A major issue with the processing of oligonucleotides, especially for large-scale synthesis, is the loss of the 5’-trityl group when drying down an oligonucleotide in preparation for a trityl-on purification or down-stream processing. Even on a small scale, oligonucleotides can lose 5’-trityl protection upon drying – but the amount of trityl loss can be variable.
This trityl loss can be especially prominent for trityl-protected amino-modifiers, such as 5’-Amino-Modifier C6 (10-1906) and the latest version, 5’-DMS(O)MT Amino-Modifier C6 (10-1907). The chromatograms for a 5’-DMS(O)MT Amino-Modified oligo before and after drying, shown in Figure 1, demonstrate the complete loss of the trityl protecting group on drying.
One observation we noted was that drying for extended periods of time, or the use of very high vacuum when drying down the oligonucleotides, resulted in greater amounts of trityl loss. This led us to the hypothesis that high vacuum was driving the equilibrium from a protonated volatile base as a counterion toward the nucleic acid with loss of either ammonia or methylamine gas, as shown in Figure 2.

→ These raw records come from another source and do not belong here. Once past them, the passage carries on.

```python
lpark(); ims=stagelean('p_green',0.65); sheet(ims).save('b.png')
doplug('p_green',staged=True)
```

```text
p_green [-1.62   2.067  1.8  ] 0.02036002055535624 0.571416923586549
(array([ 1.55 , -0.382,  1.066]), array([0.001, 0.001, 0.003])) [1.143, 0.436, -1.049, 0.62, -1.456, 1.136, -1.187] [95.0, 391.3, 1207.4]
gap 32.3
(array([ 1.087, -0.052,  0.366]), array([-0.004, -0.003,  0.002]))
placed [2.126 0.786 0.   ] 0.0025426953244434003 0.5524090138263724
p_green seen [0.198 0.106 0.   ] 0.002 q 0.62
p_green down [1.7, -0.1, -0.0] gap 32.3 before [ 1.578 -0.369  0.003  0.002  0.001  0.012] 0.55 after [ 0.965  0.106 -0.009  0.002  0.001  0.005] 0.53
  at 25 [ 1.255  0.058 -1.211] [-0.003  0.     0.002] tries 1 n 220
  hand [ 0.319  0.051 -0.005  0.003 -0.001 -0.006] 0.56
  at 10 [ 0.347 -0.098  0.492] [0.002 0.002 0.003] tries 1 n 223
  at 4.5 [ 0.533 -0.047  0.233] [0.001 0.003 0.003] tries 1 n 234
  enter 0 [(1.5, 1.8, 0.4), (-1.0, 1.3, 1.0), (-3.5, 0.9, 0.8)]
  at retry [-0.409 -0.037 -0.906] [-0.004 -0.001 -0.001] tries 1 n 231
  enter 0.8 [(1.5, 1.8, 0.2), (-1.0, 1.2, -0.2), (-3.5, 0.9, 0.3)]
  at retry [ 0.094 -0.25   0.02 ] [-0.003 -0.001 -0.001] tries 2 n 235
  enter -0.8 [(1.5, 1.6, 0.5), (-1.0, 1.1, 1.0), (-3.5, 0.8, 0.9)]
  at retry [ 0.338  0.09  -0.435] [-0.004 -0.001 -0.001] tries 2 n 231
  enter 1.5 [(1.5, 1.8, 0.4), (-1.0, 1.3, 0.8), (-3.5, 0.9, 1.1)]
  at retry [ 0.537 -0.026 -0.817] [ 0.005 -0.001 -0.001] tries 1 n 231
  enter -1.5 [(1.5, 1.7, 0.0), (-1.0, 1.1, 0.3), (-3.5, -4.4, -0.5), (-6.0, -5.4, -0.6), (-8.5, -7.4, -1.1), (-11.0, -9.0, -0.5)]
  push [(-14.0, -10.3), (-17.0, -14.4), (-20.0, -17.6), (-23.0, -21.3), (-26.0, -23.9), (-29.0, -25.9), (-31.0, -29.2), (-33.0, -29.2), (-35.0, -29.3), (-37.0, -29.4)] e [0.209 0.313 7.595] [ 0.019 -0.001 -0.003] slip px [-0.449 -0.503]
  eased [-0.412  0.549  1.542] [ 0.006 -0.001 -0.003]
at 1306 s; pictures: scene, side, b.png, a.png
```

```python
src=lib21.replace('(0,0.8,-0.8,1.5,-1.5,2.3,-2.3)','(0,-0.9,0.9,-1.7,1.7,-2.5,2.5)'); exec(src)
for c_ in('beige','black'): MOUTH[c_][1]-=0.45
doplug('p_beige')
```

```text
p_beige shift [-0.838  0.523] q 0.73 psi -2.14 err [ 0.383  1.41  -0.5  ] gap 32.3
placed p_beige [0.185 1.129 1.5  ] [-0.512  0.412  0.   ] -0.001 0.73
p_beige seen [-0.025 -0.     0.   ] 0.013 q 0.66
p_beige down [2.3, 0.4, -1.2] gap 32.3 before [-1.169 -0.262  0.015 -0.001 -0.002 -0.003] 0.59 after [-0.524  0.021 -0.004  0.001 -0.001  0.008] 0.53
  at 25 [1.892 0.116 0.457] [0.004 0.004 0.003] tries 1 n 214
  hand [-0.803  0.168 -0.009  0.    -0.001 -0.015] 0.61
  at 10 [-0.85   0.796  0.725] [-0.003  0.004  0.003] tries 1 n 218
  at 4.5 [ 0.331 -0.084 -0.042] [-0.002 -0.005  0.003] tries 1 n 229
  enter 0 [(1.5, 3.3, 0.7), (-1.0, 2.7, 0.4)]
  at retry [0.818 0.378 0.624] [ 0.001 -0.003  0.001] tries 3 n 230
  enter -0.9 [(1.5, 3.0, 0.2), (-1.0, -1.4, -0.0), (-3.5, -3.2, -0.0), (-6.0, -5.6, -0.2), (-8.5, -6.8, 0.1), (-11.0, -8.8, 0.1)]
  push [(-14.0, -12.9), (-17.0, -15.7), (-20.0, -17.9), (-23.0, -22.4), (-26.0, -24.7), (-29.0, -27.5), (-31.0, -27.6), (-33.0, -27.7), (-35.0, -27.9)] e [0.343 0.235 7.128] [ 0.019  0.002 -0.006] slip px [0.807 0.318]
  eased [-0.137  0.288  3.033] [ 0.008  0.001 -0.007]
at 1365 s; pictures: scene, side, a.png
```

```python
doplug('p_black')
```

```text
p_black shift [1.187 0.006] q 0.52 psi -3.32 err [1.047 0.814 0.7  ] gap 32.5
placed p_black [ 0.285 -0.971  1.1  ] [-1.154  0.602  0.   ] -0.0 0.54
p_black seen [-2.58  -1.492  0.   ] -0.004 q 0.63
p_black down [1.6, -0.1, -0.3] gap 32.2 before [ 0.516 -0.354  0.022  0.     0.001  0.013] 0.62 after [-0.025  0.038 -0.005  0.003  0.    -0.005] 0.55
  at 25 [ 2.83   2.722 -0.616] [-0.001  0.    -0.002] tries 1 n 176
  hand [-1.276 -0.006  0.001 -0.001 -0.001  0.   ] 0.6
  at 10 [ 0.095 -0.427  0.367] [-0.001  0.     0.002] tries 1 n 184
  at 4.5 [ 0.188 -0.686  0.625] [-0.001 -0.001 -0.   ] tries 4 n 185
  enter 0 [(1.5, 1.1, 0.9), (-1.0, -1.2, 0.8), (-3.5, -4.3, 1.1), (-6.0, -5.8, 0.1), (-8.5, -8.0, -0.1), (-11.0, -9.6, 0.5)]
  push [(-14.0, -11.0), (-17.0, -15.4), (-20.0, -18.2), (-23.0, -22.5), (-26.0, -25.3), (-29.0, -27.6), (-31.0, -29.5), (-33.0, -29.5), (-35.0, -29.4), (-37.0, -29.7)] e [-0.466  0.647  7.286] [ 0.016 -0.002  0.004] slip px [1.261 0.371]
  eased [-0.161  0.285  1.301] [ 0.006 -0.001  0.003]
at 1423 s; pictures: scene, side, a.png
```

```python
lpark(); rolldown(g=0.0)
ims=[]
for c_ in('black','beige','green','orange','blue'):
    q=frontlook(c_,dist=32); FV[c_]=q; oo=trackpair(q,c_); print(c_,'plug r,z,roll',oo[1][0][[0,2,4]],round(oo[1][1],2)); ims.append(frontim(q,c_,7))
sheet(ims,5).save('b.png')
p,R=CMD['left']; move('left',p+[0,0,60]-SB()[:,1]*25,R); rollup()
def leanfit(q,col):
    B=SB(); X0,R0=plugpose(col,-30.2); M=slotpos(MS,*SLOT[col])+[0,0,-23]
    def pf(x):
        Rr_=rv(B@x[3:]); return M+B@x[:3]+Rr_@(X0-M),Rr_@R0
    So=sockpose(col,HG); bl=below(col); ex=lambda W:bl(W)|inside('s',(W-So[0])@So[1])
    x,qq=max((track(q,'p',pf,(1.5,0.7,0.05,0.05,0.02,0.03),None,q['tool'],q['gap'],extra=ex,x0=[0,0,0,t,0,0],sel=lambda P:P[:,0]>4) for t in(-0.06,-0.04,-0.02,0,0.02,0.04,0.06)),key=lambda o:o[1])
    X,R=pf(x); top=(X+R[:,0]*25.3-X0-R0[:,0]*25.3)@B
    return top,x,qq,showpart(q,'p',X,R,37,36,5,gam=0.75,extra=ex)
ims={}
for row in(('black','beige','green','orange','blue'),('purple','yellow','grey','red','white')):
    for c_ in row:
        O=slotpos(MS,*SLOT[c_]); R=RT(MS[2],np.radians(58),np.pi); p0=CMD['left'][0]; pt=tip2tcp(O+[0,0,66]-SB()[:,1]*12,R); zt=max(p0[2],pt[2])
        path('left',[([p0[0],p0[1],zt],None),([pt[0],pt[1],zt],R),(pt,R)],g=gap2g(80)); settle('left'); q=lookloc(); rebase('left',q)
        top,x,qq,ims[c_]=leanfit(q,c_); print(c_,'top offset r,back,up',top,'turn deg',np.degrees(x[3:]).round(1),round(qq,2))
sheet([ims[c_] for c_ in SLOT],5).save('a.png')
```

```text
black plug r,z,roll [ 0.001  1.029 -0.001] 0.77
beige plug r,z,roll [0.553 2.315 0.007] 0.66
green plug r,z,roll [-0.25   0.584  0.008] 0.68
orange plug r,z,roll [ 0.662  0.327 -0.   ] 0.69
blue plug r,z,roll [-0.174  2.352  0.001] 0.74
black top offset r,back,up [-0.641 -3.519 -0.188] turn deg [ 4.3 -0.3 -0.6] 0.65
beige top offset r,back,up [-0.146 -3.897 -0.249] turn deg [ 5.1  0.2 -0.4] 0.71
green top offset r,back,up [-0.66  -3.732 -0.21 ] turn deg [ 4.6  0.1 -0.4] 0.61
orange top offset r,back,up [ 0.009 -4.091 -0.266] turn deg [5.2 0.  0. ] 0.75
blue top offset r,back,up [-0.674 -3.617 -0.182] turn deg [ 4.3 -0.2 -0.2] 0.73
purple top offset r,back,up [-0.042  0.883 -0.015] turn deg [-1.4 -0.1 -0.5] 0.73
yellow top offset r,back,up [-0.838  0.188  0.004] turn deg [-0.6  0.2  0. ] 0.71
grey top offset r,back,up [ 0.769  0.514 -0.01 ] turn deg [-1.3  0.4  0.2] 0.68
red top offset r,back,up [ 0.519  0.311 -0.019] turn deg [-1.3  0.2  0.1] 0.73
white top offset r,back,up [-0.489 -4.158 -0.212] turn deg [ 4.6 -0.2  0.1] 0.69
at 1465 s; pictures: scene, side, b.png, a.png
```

If this model is indeed correct, a simple test would be to dry the oligo down in the presence of varying amounts of a non-volatile base such as Tris. The results of these experiments, shown in Figure 3, indicate that the addition of Tris prevented the loss of the 5’-trityl in a concentration-dependent manner. Addition of 45mg of Tris base/mL of crude oligo solution prevented any loss of the trityl group.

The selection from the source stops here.